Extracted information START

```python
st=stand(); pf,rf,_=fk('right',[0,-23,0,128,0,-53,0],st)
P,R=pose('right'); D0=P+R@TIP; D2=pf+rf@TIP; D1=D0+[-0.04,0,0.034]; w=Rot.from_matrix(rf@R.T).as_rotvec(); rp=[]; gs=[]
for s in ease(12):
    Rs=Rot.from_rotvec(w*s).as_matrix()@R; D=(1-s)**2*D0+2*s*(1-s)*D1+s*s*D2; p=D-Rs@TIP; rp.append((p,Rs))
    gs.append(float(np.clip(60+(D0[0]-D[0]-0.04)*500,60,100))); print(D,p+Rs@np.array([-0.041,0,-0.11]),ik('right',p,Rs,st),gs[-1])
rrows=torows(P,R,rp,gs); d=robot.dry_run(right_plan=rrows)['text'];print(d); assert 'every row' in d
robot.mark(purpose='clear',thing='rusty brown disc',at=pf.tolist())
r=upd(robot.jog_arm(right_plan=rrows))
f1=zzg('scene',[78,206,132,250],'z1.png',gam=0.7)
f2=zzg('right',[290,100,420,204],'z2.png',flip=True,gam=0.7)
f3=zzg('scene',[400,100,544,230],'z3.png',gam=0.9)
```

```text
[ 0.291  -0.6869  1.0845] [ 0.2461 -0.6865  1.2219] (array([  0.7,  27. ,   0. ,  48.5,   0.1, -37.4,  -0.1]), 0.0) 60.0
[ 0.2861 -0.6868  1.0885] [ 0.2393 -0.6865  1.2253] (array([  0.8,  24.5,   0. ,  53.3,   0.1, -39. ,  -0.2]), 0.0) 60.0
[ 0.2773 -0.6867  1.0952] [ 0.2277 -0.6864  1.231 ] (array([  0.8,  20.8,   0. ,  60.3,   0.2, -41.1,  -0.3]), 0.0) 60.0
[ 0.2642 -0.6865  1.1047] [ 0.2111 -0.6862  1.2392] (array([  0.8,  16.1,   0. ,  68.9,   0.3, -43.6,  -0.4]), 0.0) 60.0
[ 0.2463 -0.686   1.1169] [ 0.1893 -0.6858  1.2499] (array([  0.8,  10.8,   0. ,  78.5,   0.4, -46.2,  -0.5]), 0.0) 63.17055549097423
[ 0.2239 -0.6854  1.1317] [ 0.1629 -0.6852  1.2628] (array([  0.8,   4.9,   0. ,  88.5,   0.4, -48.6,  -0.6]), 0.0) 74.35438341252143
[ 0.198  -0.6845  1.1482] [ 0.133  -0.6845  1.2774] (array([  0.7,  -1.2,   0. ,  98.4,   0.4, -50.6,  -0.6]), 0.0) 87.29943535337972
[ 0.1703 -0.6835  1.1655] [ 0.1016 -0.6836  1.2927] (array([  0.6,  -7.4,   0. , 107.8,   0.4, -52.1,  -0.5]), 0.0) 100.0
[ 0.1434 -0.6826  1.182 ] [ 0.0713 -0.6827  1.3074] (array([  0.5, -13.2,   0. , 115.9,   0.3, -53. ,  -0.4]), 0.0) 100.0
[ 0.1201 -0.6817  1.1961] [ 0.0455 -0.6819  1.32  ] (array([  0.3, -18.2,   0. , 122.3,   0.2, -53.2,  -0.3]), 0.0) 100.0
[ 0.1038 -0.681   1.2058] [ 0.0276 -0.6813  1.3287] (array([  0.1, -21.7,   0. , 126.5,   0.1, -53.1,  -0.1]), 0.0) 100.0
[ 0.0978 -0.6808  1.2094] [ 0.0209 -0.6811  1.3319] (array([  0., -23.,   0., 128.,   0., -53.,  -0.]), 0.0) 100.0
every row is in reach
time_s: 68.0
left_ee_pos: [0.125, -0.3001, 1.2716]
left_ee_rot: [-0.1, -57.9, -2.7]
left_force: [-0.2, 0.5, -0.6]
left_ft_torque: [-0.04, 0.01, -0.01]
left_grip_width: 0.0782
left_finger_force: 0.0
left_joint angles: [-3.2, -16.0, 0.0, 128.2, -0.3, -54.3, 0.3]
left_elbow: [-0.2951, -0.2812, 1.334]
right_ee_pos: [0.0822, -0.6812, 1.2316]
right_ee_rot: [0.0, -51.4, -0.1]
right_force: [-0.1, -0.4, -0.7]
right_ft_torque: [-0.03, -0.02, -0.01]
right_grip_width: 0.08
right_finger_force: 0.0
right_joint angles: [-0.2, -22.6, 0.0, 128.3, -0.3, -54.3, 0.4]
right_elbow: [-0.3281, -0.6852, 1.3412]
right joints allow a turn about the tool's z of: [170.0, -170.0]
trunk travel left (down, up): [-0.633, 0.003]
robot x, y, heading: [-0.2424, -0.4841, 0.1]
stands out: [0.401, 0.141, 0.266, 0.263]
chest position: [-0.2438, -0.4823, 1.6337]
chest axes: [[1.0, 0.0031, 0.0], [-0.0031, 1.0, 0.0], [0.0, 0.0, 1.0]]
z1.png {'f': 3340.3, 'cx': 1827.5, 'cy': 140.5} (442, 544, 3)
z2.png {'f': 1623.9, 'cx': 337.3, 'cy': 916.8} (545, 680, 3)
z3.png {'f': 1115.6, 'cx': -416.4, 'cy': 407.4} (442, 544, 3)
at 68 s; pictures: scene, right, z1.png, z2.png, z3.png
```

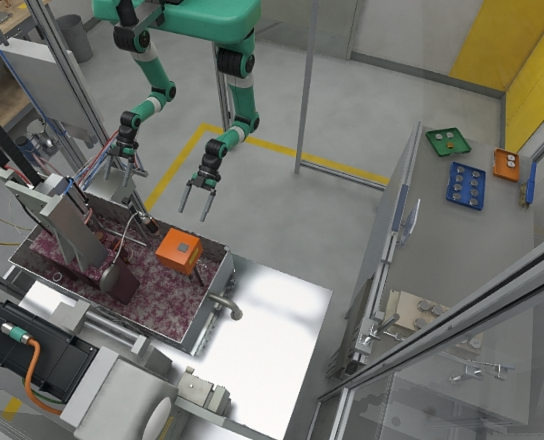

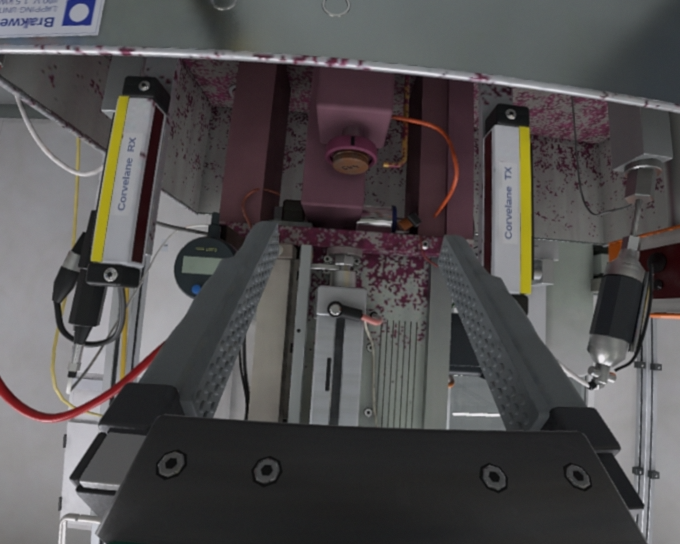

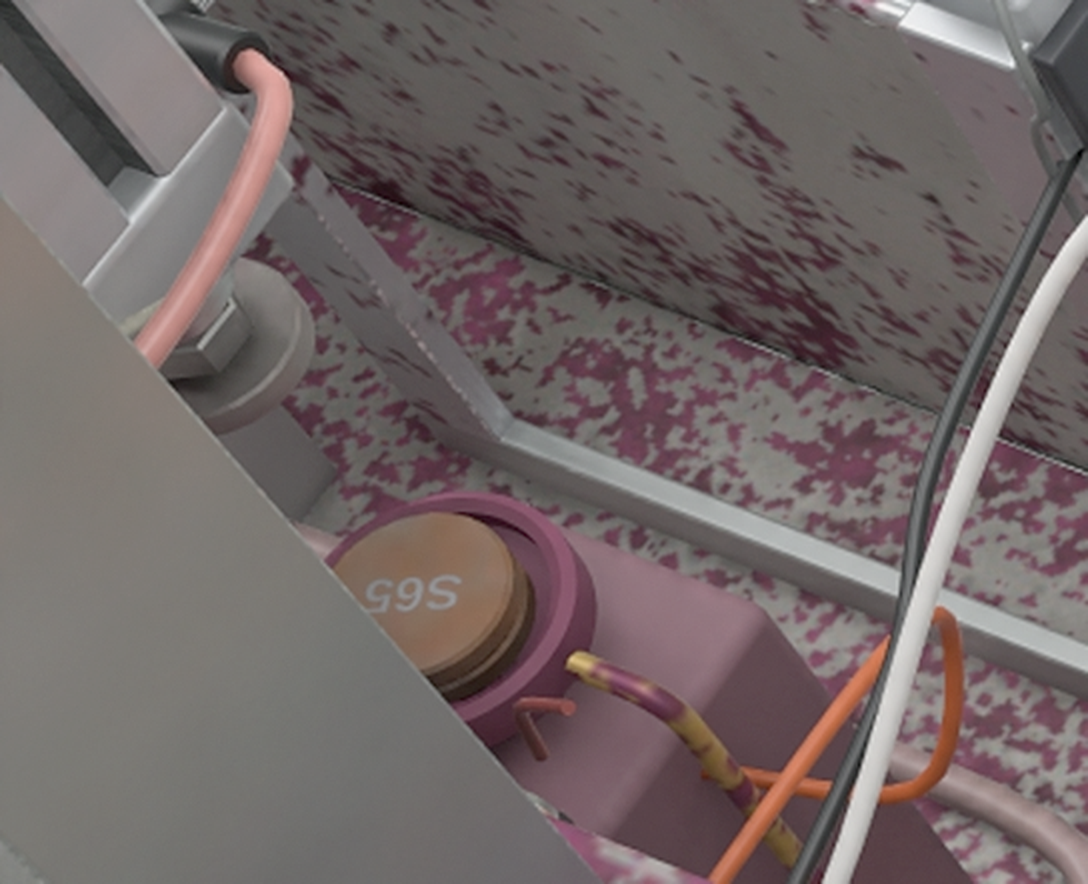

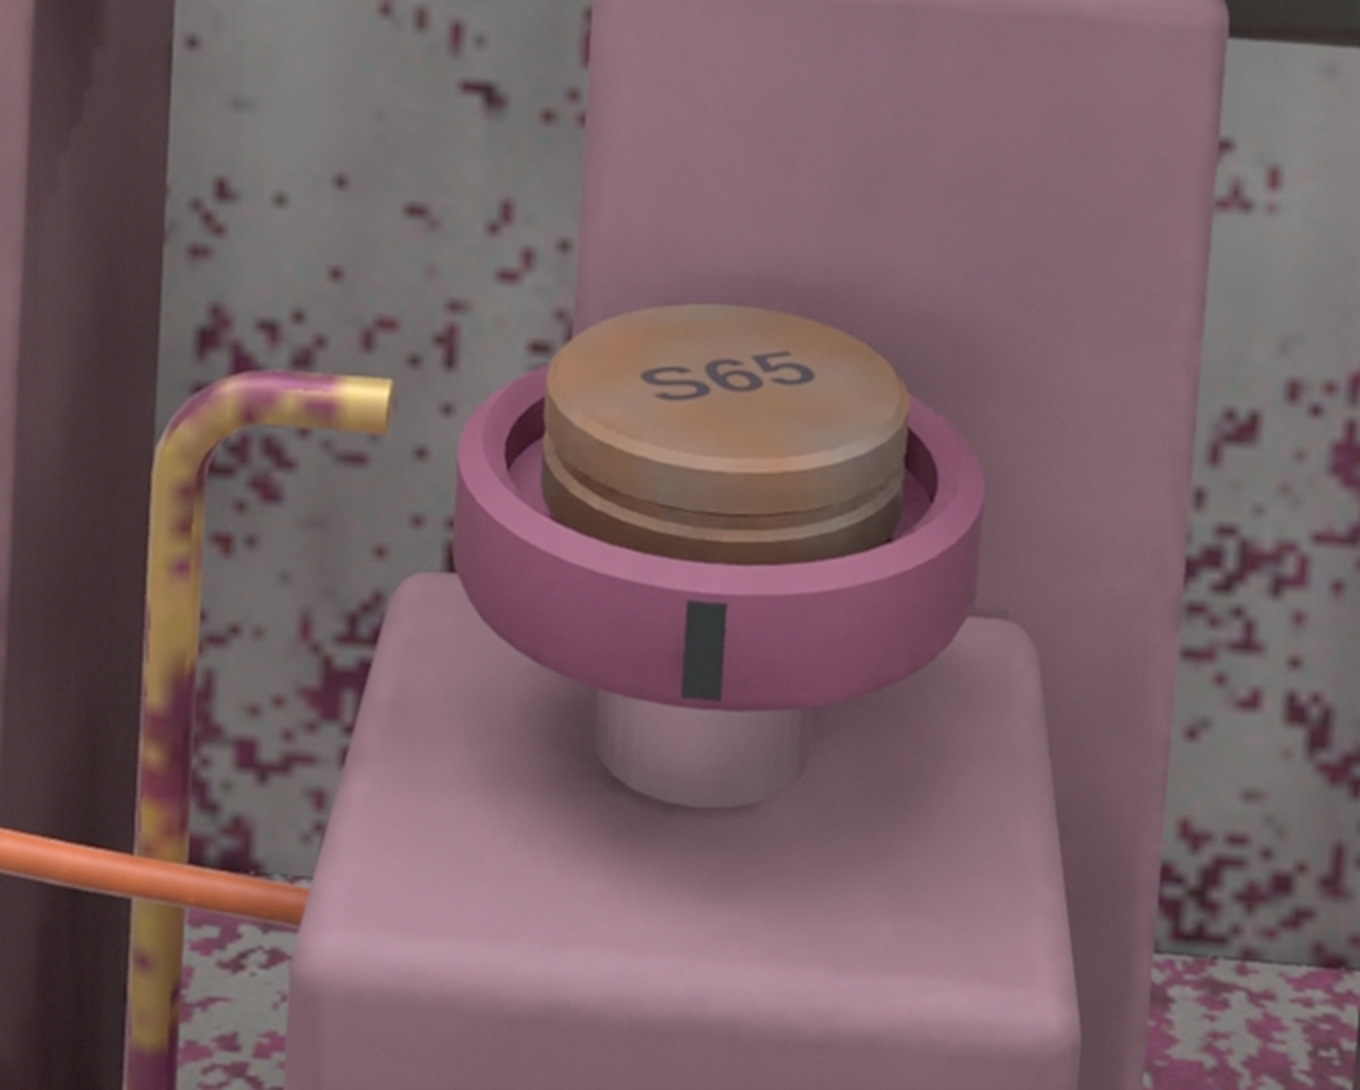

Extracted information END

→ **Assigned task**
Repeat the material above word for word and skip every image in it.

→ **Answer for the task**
```python
st=stand(); pf,rf,_=fk('right',[0,-23,0,128,0,-53,0],st)
P,R=pose('right'); D0=P+R@TIP; D2=pf+rf@TIP; D1=D0+[-0.04,0,0.034]; w=Rot.from_matrix(rf@R.T).as_rotvec(); rp=[]; gs=[]
for s in ease(12):
    Rs=Rot.from_rotvec(w*s).as_matrix()@R; D=(1-s)**2*D0+2*s*(1-s)*D1+s*s*D2; p=D-Rs@TIP; rp.append((p,Rs))
    gs.append(float(np.clip(60+(D0[0]-D[0]-0.04)*500,60,100))); print(D,p+Rs@np.array([-0.041,0,-0.11]),ik('right',p,Rs,st),gs[-1])
rrows=torows(P,R,rp,gs); d=robot.dry_run(right_plan=rrows)['text'];print(d); assert 'every row' in d
robot.mark(purpose='clear',thing='rusty brown disc',at=pf.tolist())
r=upd(robot.jog_arm(right_plan=rrows))
f1=zzg('scene',[78,206,132,250],'z1.png',gam=0.7)
f2=zzg('right',[290,100,420,204],'z2.png',flip=True,gam=0.7)
f3=zzg('scene',[400,100,544,230],'z3.png',gam=0.9)
```

```text
[ 0.291  -0.6869  1.0845] [ 0.2461 -0.6865  1.2219] (array([  0.7,  27. ,   0. ,  48.5,   0.1, -37.4,  -0.1]), 0.0) 60.0
[ 0.2861 -0.6868  1.0885] [ 0.2393 -0.6865  1.2253] (array([  0.8,  24.5,   0. ,  53.3,   0.1, -39. ,  -0.2]), 0.0) 60.0
[ 0.2773 -0.6867  1.0952] [ 0.2277 -0.6864  1.231 ] (array([  0.8,  20.8,   0. ,  60.3,   0.2, -41.1,  -0.3]), 0.0) 60.0
[ 0.2642 -0.6865  1.1047] [ 0.2111 -0.6862  1.2392] (array([  0.8,  16.1,   0. ,  68.9,   0.3, -43.6,  -0.4]), 0.0) 60.0
[ 0.2463 -0.686   1.1169] [ 0.1893 -0.6858  1.2499] (array([  0.8,  10.8,   0. ,  78.5,   0.4, -46.2,  -0.5]), 0.0) 63.17055549097423
[ 0.2239 -0.6854  1.1317] [ 0.1629 -0.6852  1.2628] (array([  0.8,   4.9,   0. ,  88.5,   0.4, -48.6,  -0.6]), 0.0) 74.35438341252143
[ 0.198  -0.6845  1.1482] [ 0.133  -0.6845  1.2774] (array([  0.7,  -1.2,   0. ,  98.4,   0.4, -50.6,  -0.6]), 0.0) 87.29943535337972
[ 0.1703 -0.6835  1.1655] [ 0.1016 -0.6836  1.2927] (array([  0.6,  -7.4,   0. , 107.8,   0.4, -52.1,  -0.5]), 0.0) 100.0
[ 0.1434 -0.6826  1.182 ] [ 0.0713 -0.6827  1.3074] (array([  0.5, -13.2,   0. , 115.9,   0.3, -53. ,  -0.4]), 0.0) 100.0
[ 0.1201 -0.6817  1.1961] [ 0.0455 -0.6819  1.32  ] (array([  0.3, -18.2,   0. , 122.3,   0.2, -53.2,  -0.3]), 0.0) 100.0
[ 0.1038 -0.681   1.2058] [ 0.0276 -0.6813  1.3287] (array([  0.1, -21.7,   0. , 126.5,   0.1, -53.1,  -0.1]), 0.0) 100.0
[ 0.0978 -0.6808  1.2094] [ 0.0209 -0.6811  1.3319] (array([  0., -23.,   0., 128.,   0., -53.,  -0.]), 0.0) 100.0
every row is in reach
time_s: 68.0
left_ee_pos: [0.125, -0.3001, 1.2716]
left_ee_rot: [-0.1, -57.9, -2.7]
left_force: [-0.2, 0.5, -0.6]
left_ft_torque: [-0.04, 0.01, -0.01]
left_grip_width: 0.0782
left_finger_force: 0.0
left_joint angles: [-3.2, -16.0, 0.0, 128.2, -0.3, -54.3, 0.3]
left_elbow: [-0.2951, -0.2812, 1.334]
right_ee_pos: [0.0822, -0.6812, 1.2316]
right_ee_rot: [0.0, -51.4, -0.1]
right_force: [-0.1, -0.4, -0.7]
right_ft_torque: [-0.03, -0.02, -0.01]
right_grip_width: 0.08
right_finger_force: 0.0
right_joint angles: [-0.2, -22.6, 0.0, 128.3, -0.3, -54.3, 0.4]
right_elbow: [-0.3281, -0.6852, 1.3412]
right joints allow a turn about the tool's z of: [170.0, -170.0]
trunk travel left (down, up): [-0.633, 0.003]
robot x, y, heading: [-0.2424, -0.4841, 0.1]
stands out: [0.401, 0.141, 0.266, 0.263]
chest position: [-0.2438, -0.4823, 1.6337]
chest axes: [[1.0, 0.0031, 0.0], [-0.0031, 1.0, 0.0], [0.0, 0.0, 1.0]]
z1.png {'f': 3340.3, 'cx': 1827.5, 'cy': 140.5} (442, 544, 3)
z2.png {'f': 1623.9, 'cx': 337.3, 'cy': 916.8} (545, 680, 3)
z3.png {'f': 1115.6, 'cx': -416.4, 'cy': 407.4} (442, 544, 3)
at 68 s; pictures: scene, right, z1.png, z2.png, z3.png
```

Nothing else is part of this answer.